Santángelo considera que si el apetito por comprar bonos argentinos nominados en moneda estadounidense se mantiene tan alto.

En consecuencia, "el Gobierno tendrá también una alta propensión a endeudarse en esa moneda, aún cuando tuviera que pagar una tasa de interés relativamente alta".

¿Financiarse en pesos o dólares?
Las urgencias que implica cubrir el elevado déficit fiscal obligan a definir cuál es la opción menos gravosa en términos de nivel de actividad e inflación.

En tal sentido, si la elección es financiarse en pesos en el mercado local, el resultado inevitable será el de una elevada tasa de interés.

Este encarecimiento del costo del dinero no hará otra cosa que ralentizar la economía y profundizar la actual restricción crediticia.

En cambio, si se opta por captar dólares, los problemas serían de otro tipo, ya que el ingreso de billetes verdes tendría su contrapartida en la mayor emisión de moneda local.

En consecuencia, esta alternativa terminará ampliando la masa de dinero en circulación, con su consecuente impacto inflacionario.

Esta opción tiene, además, el problema asociado al elevado stock de Lebacs en poder de los bancos, que limita la capacidad de absorción por parte del Banco Central.

¿Cuánto sobra?
De los u$s16.500 millones, unos u$s9.300 millones se destinarán al pago en efectivo a los holdouts, lo que generará un sobrante que se usará para:

- Unos u$s3.100 millones, para cancelar los pagos "atascados" por Griesa con destino fondos buitres.

- Otros u$s4.100 millones que, al decir de Prat Gray, serán usados para "gastos de capital" en el mercado interno (inversión en la economía real).

Según M&S, el remanente sólo alcanzaría para financiar un tercio de las necesidades en pesos del Tesoro, del orden de los u$s13.000 millones.

Es por ello los analistas consideran que este primer paso para retornar al mercado de capitales, si bien es fundamental, es apenas eso: un primer paso.

Esto es así dado que el "sobrante" no es suficiente para cubrir las necesidades financieras del año del sector público, nacional y provincial.

De mantenerse el atractivo de los inversores por los bonos argentinos, entonces es posible que el Gobierno opte por seguir financiando al fisco colocando deuda en dólares.

¿Por qué?

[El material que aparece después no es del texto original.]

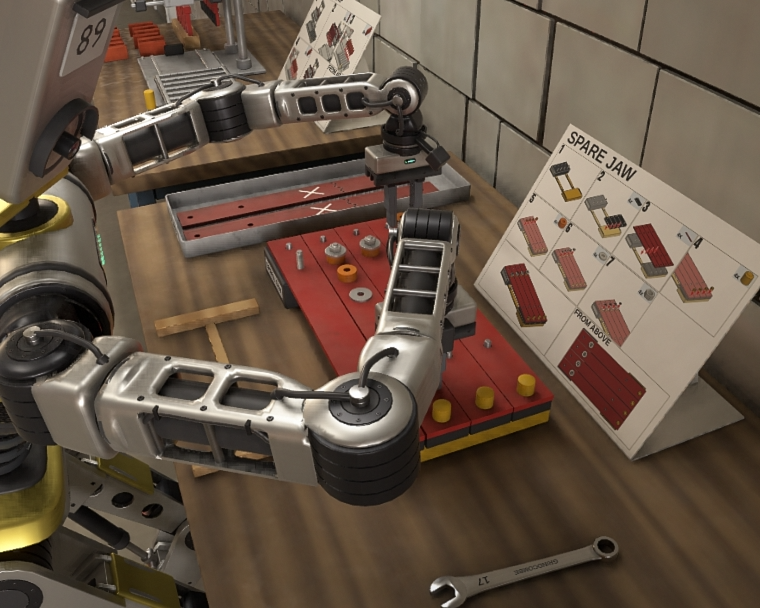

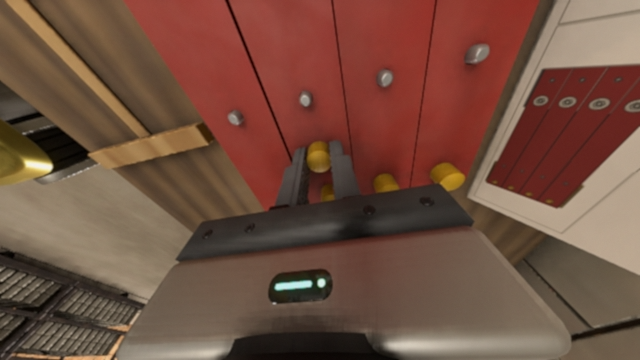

Porque en el corto plazo asfixiar el crédito en pesos en el mercado interno puede resultarle más costoso que pagar una tasa de interés elevada por captar dólares a largo plazo.

Claro está que en este punto el desafío que se presenta será el de no abusar en la captación de fondos, "recayendo en un festival de deuda, a menos que sea para cubrir inversiones en infraestructura", apunta Nery Persichini, economista de Inversor Global.

En esta nueva etapa de endeudamiento, conviene hacer alguna referencia sobre el nivel de la deuda pública.
Si se contabiliza:

- Esta flamante emisión.
- El remanente del cupón PBI.
- La "montaña" emitida de Lebacs.
- Otros compromisos de menor cuantía.
- Aún si se deja de lado la deuda que el Tesoro mantiene con el propio Banco Central y la ANSES.

Entonces, el nivel de deuda pública de la Argentina en manos de sector privado ronda actualmente el 35% del PBI.

¿Es mucho o poco? Según M&S se trata de "un nivel manejable pero que no ofrece demasiado margen para que la política oficial de endeudamiento 2016 sea extrapole a los próximos años".